El uso de luz ultravioleta (UV-C) como método germicida está ampliamente documentado y se emplea en laboratorios desde principios del siglo XX. La luz UV actúa sobre las bases de timina en el DNA y RNA, formando dímeros que bloquean la replicación y transcripción de los ácidos nucleicos, evitando así que las bacterias se reproduzcan. Para afectar el metabolismo celular de manera significativa, se requieren dosis más altas o longitudes de onda más cortas.

¿Cómo funciona la luz UV?

La eficacia de la luz UV depende de la intensidad y el tiempo de exposición, generalmente medida en μWatt·seg/cm². Para inactivar más del 99,9 % de las bacterias, se necesitan exposiciones de entre 3.000 y 12.000 μWatt·seg/cm². Las lámparas UV utilizadas en sistemas de agua de laboratorio suelen ser de mercurio de baja presión, emitiendo principalmente a 254 nm.
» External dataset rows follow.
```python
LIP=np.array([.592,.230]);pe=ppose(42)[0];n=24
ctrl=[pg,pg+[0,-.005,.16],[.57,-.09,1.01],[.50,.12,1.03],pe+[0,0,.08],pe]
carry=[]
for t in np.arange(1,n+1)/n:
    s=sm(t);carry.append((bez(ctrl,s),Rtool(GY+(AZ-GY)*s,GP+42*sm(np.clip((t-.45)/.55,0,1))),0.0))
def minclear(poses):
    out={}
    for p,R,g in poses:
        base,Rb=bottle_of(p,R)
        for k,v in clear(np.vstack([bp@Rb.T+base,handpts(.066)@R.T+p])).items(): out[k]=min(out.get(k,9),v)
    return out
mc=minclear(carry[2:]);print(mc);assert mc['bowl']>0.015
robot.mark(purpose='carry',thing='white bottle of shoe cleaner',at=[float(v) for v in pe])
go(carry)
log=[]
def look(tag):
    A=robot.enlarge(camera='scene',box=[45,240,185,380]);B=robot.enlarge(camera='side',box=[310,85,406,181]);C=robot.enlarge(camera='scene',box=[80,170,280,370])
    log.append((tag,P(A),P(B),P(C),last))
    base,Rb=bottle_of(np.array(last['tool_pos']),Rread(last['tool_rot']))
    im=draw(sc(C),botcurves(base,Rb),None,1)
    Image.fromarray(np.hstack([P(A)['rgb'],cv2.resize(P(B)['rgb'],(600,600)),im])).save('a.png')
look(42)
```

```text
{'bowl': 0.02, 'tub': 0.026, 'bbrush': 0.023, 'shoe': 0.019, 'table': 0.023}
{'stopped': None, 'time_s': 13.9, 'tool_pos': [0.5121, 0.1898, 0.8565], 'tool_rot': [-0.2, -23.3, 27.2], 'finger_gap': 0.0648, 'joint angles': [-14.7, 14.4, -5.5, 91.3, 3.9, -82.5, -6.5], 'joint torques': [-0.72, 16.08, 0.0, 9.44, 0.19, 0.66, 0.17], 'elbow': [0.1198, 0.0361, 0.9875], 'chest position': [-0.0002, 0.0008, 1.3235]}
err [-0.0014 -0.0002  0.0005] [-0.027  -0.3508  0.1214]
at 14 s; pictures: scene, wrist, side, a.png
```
Aplicación de UV: en el depósito vs. en línea

Existen dos formas principales de aplicar la luz UV en sistemas de purificación de agua:

  1. UV en el depósito: Las lámparas instaladas en depósitos de almacenamiento reducen temporalmente la población bacteriana planctónica, pero no afectan completamente la biopelícula, que puede proteger a las bacterias y disminuir la efectividad del tratamiento. La limpieza periódica y la esterilización química siguen siendo necesarias para un control duradero.
  2. UV en línea: Esta configuración expone toda el agua a la luz UV mientras fluye por una cámara cilíndrica. La circulación constante reduce la adhesión bacteriana y evita la formación de biopelículas, ofreciendo un control más efectivo y sostenido de la población microbiana.

Diseño y orientación de las lámparas UV

El rendimiento de las lámparas UV no depende significativamente de si se instalan vertical u horizontalmente. Factores como la calidad del manguito de cuarzo son más determinantes, ya que un cuarzo sintético resistente a la solarización garantiza una transmisión óptima de la luz UV.

En los sistemas modernos, las cámaras UV están diseñadas con un flujo de recirculación que maximiza la exposición del agua a la luz, dañando permanentemente las células bacterianas y asegurando su eliminación. La lámpara se ubica dentro de un manguito de cuarzo, protegido por una carcasa reflectante de acero inoxidable, permitiendo que el agua fluya de manera uniforme alrededor de la fuente de luz.